In der Medizin könnten digitale Zwillinge von Patienten erstellt werden – sie wären dann eine exakte, virtuelle Nachbildung der jeweiligen individuellen gesundheitlichen Situation. Ärzte könnten dann erst verschiedene Behandlungen am virtuellen Patienten testen, bevor sie sie tatsächlich anwenden. „Diese Technologie bietet das Potenzial, Diagnose- und Behandlungsprozesse erheblich zu beschleunigen und zu individualisieren“, erklärt Gernot Marx von der Uniklinik RWTH Aachen.

Doch um die digitalen Simulationen in Echtzeit aufrechtzuerhalten, benötigen die jeweiligen Anbieter immense Datenmengen. Diese Anforderungen lassen sich mit dem aktuellen Mobilfunkstandard 5G allein schwer erreichen, insbesondere in komplexen und dynamischen Umgebungen wie dem Gesundheitswesen. Erst der neue Standard 6G mit seiner immensen Datenübertragungsrate ermöglicht diese Technologie.

Holgrammfigur einer telefonierenden Geschäftsfrau
Star-Wars-Feeling: Die für Hologrammtelefonate notwendigen Datenübertragungsraten sind mit 6G in greifbarer Nähe.

© R_Type, iStock

Holografische 3D-Echtzeitvideos

Zudem könnten wir dank 6G bald per Hologramm miteinander kommunizieren – so wie die Charaktere in Star Wars oder Star Trek. Im Zoom-Call säße uns dann statt einem Video im Laptop eine 3D-Version der besten Freundin oder des Chefs am Tisch gegenüber. Praktisch sähe das so aus: Der Anrufende hält sein Smartphone vor dem Gesicht und filmt sich mit der Selfie-Kamera. Dem Angerufenen erscheint der Gesprächspartner dann in realitätsgetreuer Abbildung als digitales Hologramm in seiner VR-Brille.

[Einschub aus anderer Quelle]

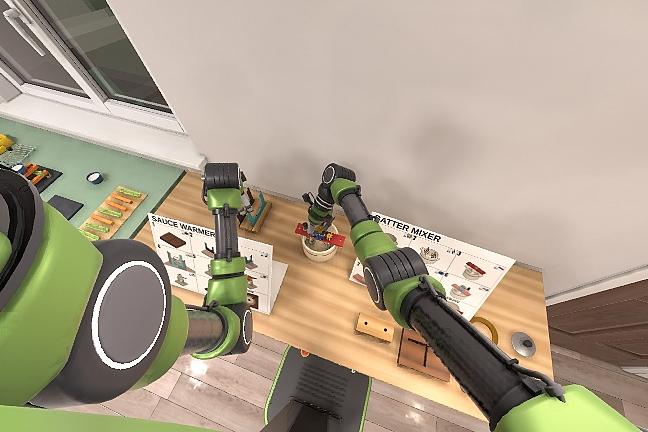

Hologrammtelefonie scheint sich dabei langsam vom fernen Science-Fiction-Traum zur Realität zu transformieren. Der spanische Telekommunikationsanbieter Telefónica mit seiner deutschen Tochter O2 will Hologrammtelefonie beispielsweise schon bis 2026 ermöglichen. „Telefonieren, als stünde mein Gesprächspartner vor mir, ist so ein Traum, der nun näher an die Realität rückt. Wir testen das zusammen mit den anderen Mobilfunkunternehmen“, so Sven von Aschwege von der Deutschen Telekom.

Doch noch erfordert Hologramm-Kommunikation fünf- bis zehnmal mehr Daten als ein normaler Videocall. Schließlich muss jeder Teil des Körpers in Echtzeit erfasst, vom System „umgerechnet“ und dann weitergeleitet werden. Für einige wenige Hologrammtelefonate reicht das aktuelle 5G-Netz deshalb zwar aus, doch damit alle Haushalte ihre Telefonate künftig in 3D führen können, wäre das ultraschnelle 6G-Netz nötig.

Taktiles Internet

Noch eine Stufe über der Hologrammtelefonie steht das taktile Internet. Es ermöglicht, dass Nutzer Objekte, Menschen oder Maschinen in der Ferne nicht nur sehen und hören, sondern auch ertasten können. Konkret würden in einem solchen Fall Sensoren angebracht, die den Druck, die Temperatur oder die Textur des Objekts erfassen und weiterleiten. Haptische Rückgabegeräte könnten diese physischen Empfindungen dann für den Empfänger umwandeln und so spürbar machen.

Das eröffnet Möglichkeiten in vielen Bereichen wie der Telemedizin oder der Industrieautomation. „Ein Szenario ist zum Beispiel die Fernsteuerung von mobilen Maschinen oder Robotern, die in gefährlichen Arbeitsumgebungen im Einsatz sind oder die Bedienung durch lokal nicht verfügbares Fachpersonal erfordern“, erklärt Hans Schotten vom Deutschen Forschungszentrum für Künstliche Intelligenz.

Auch ferngesteuerte Pflegeroboter könnten beispielsweise mit weit entfernten Pflegern interagieren. Diese könnten den Roboter dann in Echtzeit steuern und dabei durch haptisches Feedback fühlen, was der Roboter berührt.